L’entreprise viticole s’est alors tournée vers un fournisseur, qui a trouvé une solution : utiliser le chariot élévateur pour positionner l’entonnoir. « On n’imaginait pas le manipuler comme ça et ça ne prend pas plus de temps », reconnaît Pierre-Henri Chabot, maître de chai de Château Latour.

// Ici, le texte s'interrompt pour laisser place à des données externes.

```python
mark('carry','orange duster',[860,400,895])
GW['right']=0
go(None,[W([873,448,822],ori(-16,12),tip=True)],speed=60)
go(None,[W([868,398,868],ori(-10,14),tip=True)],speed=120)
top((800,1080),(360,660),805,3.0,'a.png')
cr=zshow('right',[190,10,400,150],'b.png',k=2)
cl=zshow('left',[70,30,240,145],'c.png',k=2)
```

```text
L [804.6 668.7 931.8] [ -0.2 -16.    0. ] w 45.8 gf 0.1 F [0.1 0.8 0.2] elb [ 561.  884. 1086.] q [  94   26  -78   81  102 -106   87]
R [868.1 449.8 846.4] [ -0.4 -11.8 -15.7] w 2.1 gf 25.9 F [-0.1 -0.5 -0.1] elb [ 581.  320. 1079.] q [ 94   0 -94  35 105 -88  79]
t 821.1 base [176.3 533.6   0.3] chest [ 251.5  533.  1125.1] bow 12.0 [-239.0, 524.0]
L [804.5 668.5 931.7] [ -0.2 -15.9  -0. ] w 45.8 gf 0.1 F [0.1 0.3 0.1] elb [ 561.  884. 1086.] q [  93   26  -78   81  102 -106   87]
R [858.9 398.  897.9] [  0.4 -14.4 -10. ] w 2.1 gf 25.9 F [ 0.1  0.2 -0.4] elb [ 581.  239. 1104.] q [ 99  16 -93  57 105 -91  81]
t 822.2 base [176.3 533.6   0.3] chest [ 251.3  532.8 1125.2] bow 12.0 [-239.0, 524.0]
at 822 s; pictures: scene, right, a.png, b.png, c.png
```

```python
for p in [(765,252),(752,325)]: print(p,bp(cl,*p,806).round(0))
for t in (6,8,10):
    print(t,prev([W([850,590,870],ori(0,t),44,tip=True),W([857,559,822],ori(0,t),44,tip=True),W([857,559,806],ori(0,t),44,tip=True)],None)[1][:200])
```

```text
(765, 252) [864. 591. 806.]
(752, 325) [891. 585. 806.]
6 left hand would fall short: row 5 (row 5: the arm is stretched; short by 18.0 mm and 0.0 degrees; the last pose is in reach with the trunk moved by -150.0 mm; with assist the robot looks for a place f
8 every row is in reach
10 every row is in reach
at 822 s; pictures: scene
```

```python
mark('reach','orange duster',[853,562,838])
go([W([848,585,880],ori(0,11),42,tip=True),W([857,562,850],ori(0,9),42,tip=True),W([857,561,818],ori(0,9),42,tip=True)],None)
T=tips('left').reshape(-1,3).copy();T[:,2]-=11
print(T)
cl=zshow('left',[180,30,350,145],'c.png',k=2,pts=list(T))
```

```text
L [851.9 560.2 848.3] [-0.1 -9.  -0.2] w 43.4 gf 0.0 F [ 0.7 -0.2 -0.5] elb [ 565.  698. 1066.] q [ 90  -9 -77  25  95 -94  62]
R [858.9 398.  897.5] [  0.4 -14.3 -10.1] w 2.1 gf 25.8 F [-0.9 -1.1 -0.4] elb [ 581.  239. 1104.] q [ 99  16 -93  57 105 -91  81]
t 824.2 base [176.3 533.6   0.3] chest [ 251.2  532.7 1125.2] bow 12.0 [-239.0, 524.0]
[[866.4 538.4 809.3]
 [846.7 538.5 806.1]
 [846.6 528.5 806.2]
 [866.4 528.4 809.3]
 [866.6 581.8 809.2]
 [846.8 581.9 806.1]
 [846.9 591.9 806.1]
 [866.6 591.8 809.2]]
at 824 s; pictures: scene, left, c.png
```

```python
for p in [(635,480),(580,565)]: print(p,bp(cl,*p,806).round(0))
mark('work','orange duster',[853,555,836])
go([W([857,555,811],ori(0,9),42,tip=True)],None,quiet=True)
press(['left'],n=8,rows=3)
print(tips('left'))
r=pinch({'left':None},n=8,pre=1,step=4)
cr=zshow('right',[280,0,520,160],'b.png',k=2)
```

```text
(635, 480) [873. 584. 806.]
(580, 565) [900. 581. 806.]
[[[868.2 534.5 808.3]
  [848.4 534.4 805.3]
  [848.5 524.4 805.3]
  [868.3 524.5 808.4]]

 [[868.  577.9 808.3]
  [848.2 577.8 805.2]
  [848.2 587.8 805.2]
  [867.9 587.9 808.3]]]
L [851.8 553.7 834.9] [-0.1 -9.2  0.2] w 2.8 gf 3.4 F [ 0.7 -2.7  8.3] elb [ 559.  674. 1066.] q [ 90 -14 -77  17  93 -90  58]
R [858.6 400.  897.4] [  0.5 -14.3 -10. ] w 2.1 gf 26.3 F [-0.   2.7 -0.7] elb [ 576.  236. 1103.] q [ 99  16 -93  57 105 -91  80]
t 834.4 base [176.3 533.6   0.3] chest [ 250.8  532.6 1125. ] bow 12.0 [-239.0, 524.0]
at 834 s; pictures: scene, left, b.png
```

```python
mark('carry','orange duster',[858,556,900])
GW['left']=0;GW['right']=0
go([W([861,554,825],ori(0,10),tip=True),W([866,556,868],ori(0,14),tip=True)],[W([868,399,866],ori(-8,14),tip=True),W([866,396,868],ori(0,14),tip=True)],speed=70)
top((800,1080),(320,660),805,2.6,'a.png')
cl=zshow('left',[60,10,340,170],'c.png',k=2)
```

Un chaudronnier a adapté la trémie pour qu’elle puisse être soulevée mécaniquement ; la passerelle, qui comptait trois niveaux, n’en compte plus que deux, réduisant le risque de chutes.

Un changement d’habitude

Pour Johann Petit, un des ergonomes, ce changement a priori anodin ne l’est pas tant que cela : « Cette démarche donne une place aux élus du personnel et au point de vue sur le travail ; cela modifie les relations sociales. » Alors que les entreprises changent souvent de matériel sans consulter le personnel, raisonner en termes de « fonctionnalité », sans aller chercher d’emblée des solutions, favorise des réaménagements plus satisfaisants. Le rôle des salariés n’est pas d’avancer des idées techniques mais d’utiliser leur connaissance du travail pour aider le fournisseur à faire des propositions adaptées, voire pour les tester avec des simulations. L’approche a convaincu la direction du domaine, qui, souhaitant un management plus participatif, mise sur la santé et la sécurité comme support de dialogue. Elle représente toutefois un changement d’habitude pour une PME où « quand on voit un problème, on veut le traiter rapidement » mais avec le risque « qu’on oublie certains paramètres », relate Chloé Hervault, la responsable des ressources humaines de Château Latour. Pour la réorganisation du service d’embouteillement, de mise en caisse et d’expédition, des salariés ont été à nouveau consultés selon les mêmes modalités. « Tout ce qui a été proposé a été validé », se satisfait Chloé Hervault.